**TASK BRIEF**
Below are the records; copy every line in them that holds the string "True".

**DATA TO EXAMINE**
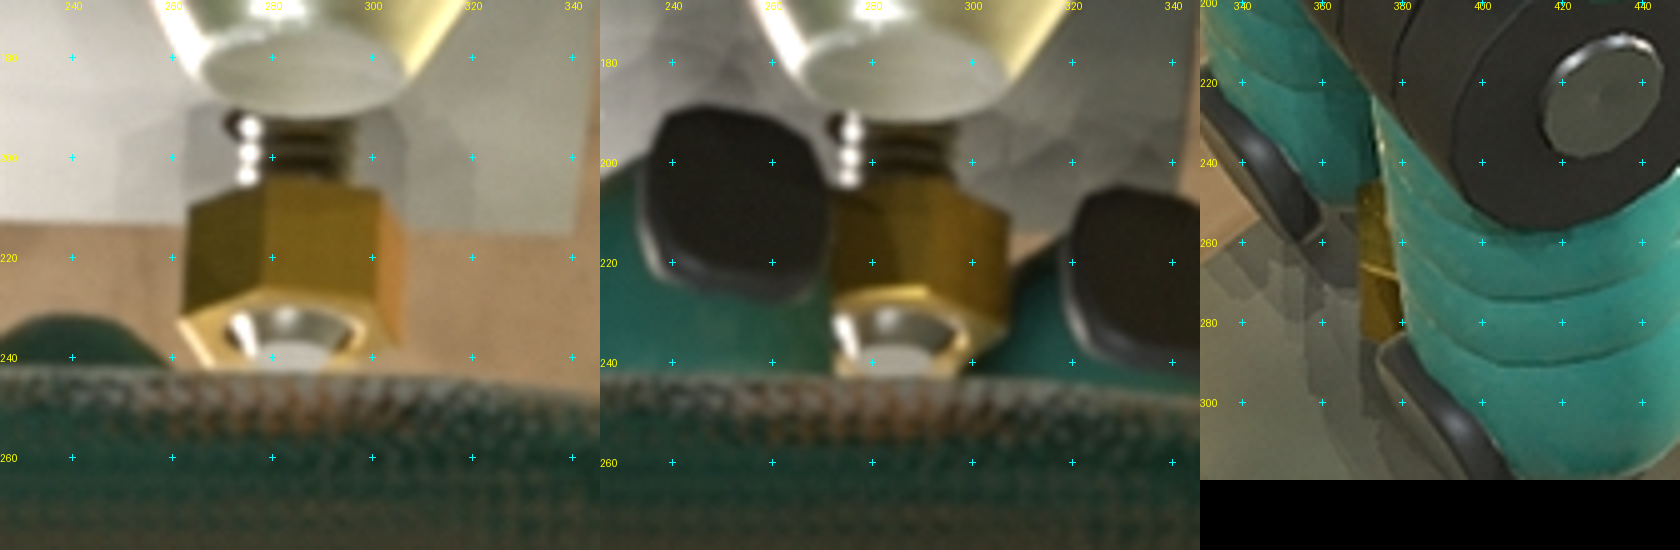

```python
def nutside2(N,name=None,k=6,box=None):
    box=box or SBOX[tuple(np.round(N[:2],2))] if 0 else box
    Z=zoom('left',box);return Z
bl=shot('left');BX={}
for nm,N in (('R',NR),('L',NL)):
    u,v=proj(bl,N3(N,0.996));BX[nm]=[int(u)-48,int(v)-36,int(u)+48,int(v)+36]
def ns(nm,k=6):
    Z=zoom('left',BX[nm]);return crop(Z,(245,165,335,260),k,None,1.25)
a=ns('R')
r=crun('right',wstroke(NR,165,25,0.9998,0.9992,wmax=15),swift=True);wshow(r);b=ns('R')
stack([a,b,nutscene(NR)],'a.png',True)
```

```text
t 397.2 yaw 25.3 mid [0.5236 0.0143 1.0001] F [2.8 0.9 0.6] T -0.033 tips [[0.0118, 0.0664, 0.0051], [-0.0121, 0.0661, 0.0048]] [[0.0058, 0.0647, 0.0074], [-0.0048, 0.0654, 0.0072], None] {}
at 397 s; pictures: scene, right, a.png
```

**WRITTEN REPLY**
r=crun('right',wstroke(NR,165,25,0.9998,0.9992,wmax=15),swift=True);wshow(r);b=ns('R')
stack([a,b,nutscene(NR)],'a.png',True)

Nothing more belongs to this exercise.